APLE meminta agar poin pertama tersebut dibatalkan. Menurut Sonny, Indonesia akan menghadapi kesulitan dalam kancah perdagangan internasional jika dinyatakan melanggar prinsip-prinsip perdagangan internasional sesuai kesepakatan bersama berdasarkan perjanjian WTO.

Sonny menambahkan, cross-border trading oleh merchant luar negeri merupakan bentuk perdagangan masa depan dan telah berlaku universal dengan asas resiprokal atau timbal balik sesama negara.

Ia bilang UMKM Indonesia saat ini telah menikmati dan sangat diuntungkan sebagai merchant ekspor secara cross-border ke enam negara ASEAN. Oleh karena itu, kata dia, apabila terjadi pelarangan impor ke Indonesia maka keberlangsungan bisnis puluhan juta UMKM dengan pasar ekspor pun akan terancam. “Sebab, ada asas resiprokal yang diterapkan oleh negara-negara lain,” ujar Sonny. 

Sedangkan terkait poin ketiga dalam hal pemasukan negara, Sonny menyebut sebenarnya telah digunakan sistem delivery duty paid (DDP) dengan menerapkan e-catalog, untuk memastikan pemenuhan pembayaran bea masuk dan pajak impor barang e-commerce. Sistem ini pun diakui sebagai yang terbaik di Kawasan ASEAN.

APLE melihat apabila keran jalur resmi impor e-commerce cross-border ditutup maka barang tersebut pasti akan diimpor secara ilegal. Oleh karena itu, asosiasi ini meminta agar pemerintah mempertimbangkan hal tersebut sebelum merevisi kebijakan impor tersebut.

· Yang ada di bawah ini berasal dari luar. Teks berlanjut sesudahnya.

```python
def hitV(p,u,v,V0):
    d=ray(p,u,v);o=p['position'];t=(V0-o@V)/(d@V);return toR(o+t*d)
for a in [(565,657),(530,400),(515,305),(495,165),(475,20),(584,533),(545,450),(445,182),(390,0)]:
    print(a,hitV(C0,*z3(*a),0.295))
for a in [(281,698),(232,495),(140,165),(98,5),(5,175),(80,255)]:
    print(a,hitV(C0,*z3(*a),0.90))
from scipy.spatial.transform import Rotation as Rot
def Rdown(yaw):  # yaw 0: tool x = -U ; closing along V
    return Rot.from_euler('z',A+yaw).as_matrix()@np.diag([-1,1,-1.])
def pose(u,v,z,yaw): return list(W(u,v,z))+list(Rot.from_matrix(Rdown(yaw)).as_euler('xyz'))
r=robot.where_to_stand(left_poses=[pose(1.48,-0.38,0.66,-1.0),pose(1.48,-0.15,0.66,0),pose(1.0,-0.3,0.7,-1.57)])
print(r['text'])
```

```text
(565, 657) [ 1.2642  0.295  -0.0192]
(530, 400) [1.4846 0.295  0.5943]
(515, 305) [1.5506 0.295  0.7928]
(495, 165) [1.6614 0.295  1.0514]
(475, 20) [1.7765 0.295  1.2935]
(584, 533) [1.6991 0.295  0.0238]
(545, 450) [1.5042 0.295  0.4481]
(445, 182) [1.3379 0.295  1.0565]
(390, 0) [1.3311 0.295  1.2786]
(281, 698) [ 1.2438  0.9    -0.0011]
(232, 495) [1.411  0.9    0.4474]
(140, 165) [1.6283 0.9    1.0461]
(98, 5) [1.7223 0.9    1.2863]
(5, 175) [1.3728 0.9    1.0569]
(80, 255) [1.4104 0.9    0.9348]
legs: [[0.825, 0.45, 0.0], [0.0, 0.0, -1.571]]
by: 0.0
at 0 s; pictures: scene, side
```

Dampak lanjutannya, kata Sonny, barang ekspor lintas negara yang dilakukan UMKM juga bisa ikut terganggu. Pasalnya, yang banyak membantu memasarkan barang-barang ekspor cross-border selama ini adalah para platform cross-border impor juga.

APLE melihat bahwa permasalahan pokok UMKM saat ini sebenarnya adalah bagaimana meningkatkan competitive advantage agar produk-produk UMKM dalam negeri bisa bersaing. “Namun kami menyayangkan solusi dari pemerintah berupa pelarangan yang tidak diterapkan secara menyeluruh, melainkan hanya kepada e-commerce cross-border,” pungkas Sonny.